Look at VyOS. Its free (upstream version) and have all functions you need. I think you can use VyOS like statleless app because it uses only one config for all.

I personally use it in production in HA mode with VRRP and it works great.

I’ve run the gamut of anything openvpn based: fronting clusters with it on dedicated ec2 instances, running it statefully inside of the cluster, OpenVPN Access, pritunl, and AWS VPN. I’m slowly coming to the point where, when possible, I don’t bother with VPN at all. Oauth + mutual TLS certs handle nearly all of my sensitive endpoints. Where possible, I use port-forwarding (from kubefwd), to avoid having to run a public ingress object in the first place. Yes, it sounds klunky (and it is), but it’s reasonably secure, dirt cheap, and low effort to implement. The downside, is it really doesn’t scale well.

As a separate topic, I really dislike having to juggle multiple VPN solutions. I’ve done VPC peering, and find it obnoxious, especially if you have to peer cross-providers. The KISS solution, for me, was to simply automate hard-coding of routes in OpenVPN/split tunnel mode. The only major drawback there, is you cannot dynamically update OVPN routes, since they get pushed by the server at login time. You could mitigate this entirely by running full-tunnel, but now your clients are piping everything through the VPN, which can rack up some non-trivial bandwidth charges. Still, at the end of the day, you’re trading something off, somewhere: simplicity, convenience, reliability, security, cost, etc.

Finally, I looked hard at IPSEC solutions, ultimately decided they weren’t a good fit. If I remember right, the implementation on non-windows hosts was considered to be difficult, though I can’t really recall the details (this was like five years ago when I looked at it.) OpenVPN is a robust, open source, and actively developed solution, with both UDP and TCP flavors to it. It has its warts, but they’re not terrible, when you get familiar with them. G’luck!

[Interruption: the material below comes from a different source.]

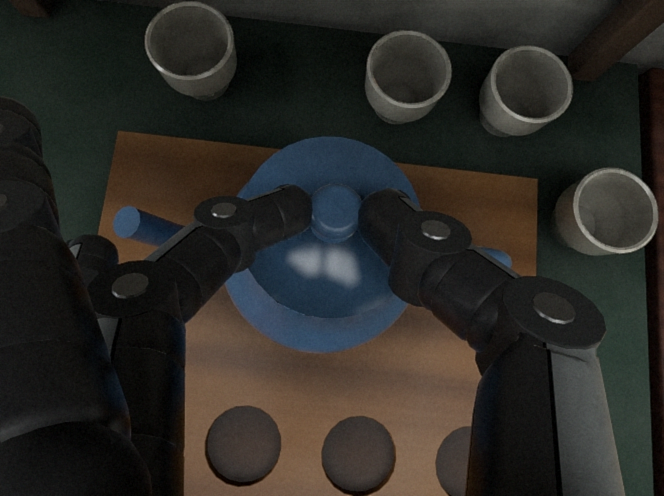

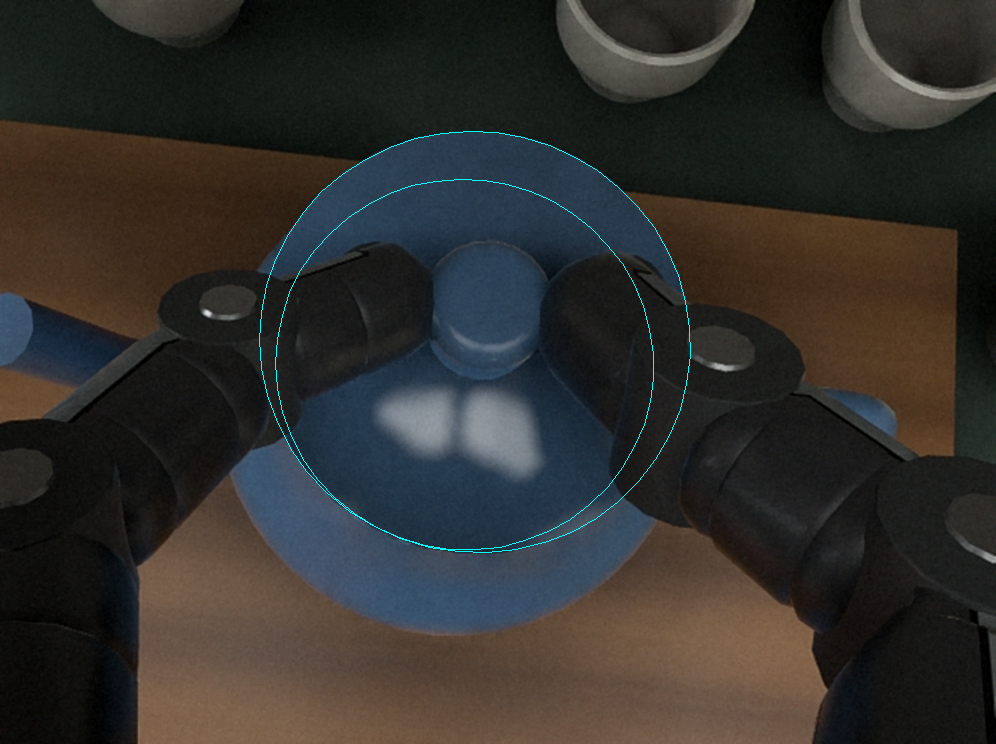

Anything wrong with the AWS client VPN endpoint? It’s openvpn, native AWS, just creates an endpoint inside your vpc easy-peasy. They had a bug with the generated configs, but that’s been fixed. About to roll it out to my org with one per environment, integrated into our AWS SSO, but you can just use mutual auth certs if you only have a few users.

I’d like to know what issues you have with OpenVPN. That’s what we’re using, but definitely not a super developed company on the devops side so wondering if we may run into issues later with it (we’re looking at at least moving it now if not using a different service, so good timing)

What is your pain point with openvpn?

I use openvpn in a couple of different projects. My major issue with it was setup, so I initially wrote an ansible playbook, to launch a t2 server and setup openvp from scratch.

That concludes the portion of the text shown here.